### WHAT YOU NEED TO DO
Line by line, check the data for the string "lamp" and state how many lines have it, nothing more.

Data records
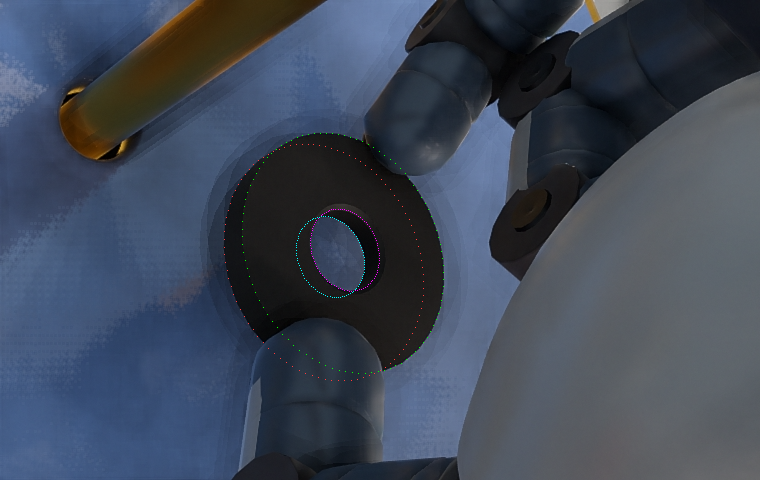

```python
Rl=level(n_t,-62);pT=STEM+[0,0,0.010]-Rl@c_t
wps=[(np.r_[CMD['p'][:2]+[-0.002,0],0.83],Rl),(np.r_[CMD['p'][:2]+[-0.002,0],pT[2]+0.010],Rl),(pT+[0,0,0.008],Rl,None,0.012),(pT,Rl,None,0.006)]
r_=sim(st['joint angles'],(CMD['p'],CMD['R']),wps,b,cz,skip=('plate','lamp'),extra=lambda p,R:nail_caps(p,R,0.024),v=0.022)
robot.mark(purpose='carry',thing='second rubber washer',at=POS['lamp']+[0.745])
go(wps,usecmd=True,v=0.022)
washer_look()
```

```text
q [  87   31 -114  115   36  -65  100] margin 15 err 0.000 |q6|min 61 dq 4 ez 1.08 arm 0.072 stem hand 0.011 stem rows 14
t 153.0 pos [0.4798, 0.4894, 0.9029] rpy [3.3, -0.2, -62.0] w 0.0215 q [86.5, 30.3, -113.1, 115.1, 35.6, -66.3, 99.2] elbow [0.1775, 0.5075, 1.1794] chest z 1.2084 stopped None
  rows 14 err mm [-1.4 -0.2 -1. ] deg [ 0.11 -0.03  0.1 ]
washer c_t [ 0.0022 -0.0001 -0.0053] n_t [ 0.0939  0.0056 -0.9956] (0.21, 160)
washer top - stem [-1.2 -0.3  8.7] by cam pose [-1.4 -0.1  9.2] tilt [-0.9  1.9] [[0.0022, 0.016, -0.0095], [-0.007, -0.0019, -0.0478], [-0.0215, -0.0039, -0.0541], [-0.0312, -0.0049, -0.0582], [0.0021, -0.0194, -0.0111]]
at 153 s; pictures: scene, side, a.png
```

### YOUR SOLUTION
2